Classic fare infused with new elements
Classic fare infused with new elements

Classic fare infused with new elements

KEEPING things traditional yet innovative is no easy task, especially for an auspicious occasion like the Lunar New Year.

Taking on the challenge is Summer Palace Chinese Restaurant in Putrajaya Marriott, where the festive menus have something for everyone.

Its executive Chinese chef James Chai said based on guests’ feedback, many preferred having classic dishes during the festive meal.

“But we try to also incorporate some new elements or style of cooking to keep things fresh.

“We also take extra care with the presentation of the dishes,” he said.

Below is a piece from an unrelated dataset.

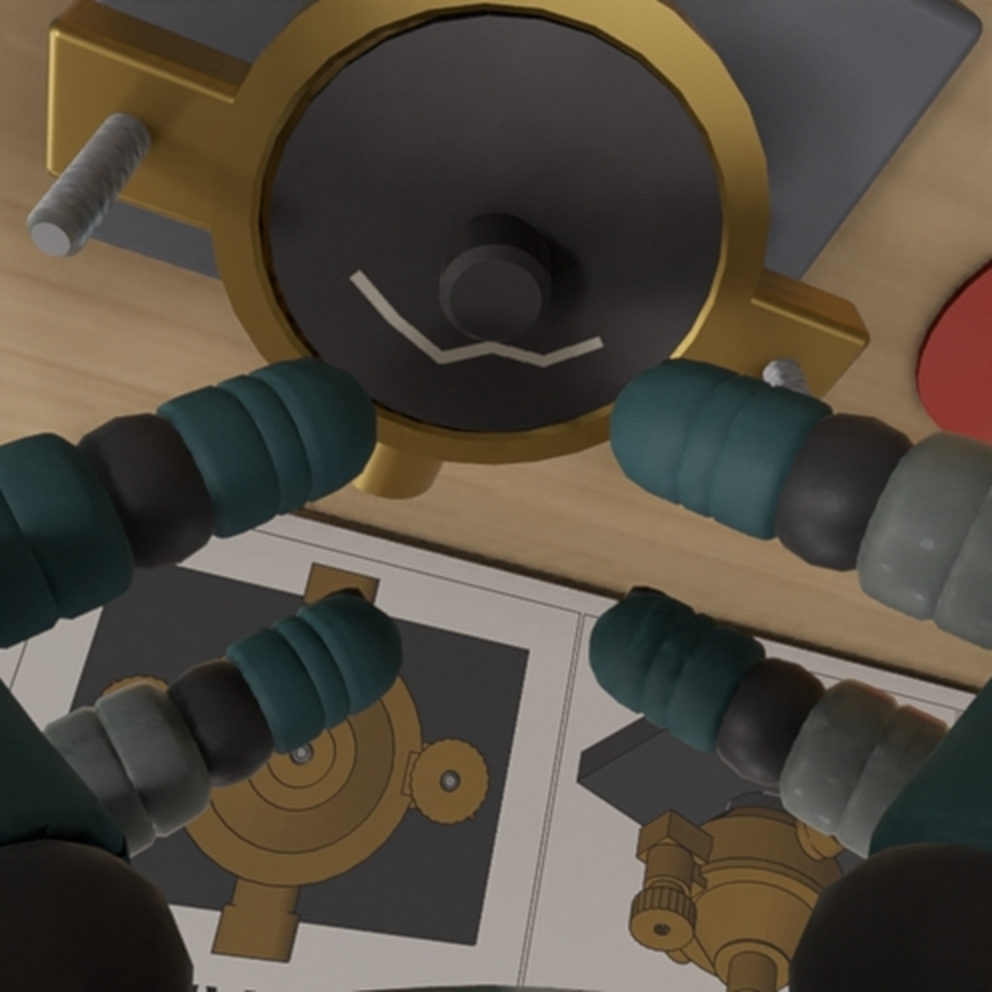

This year, there are three set menus that diners can opt for, all catering to a table of 10 persons.To wish patrons luck for the new year, Chai has selected dishes with auspicious connotations such as the Tuna, Abalone and Scallops Yee Sang.

The premium ingredients, together with crispy fish skin, is an indulgence fit for a celebration.

Chai’s version of poon choi.

The dish has a generous portion of bluefin tuna, 10 pieces of abalone and scallops, and plum sauce to toss to a great year ahead.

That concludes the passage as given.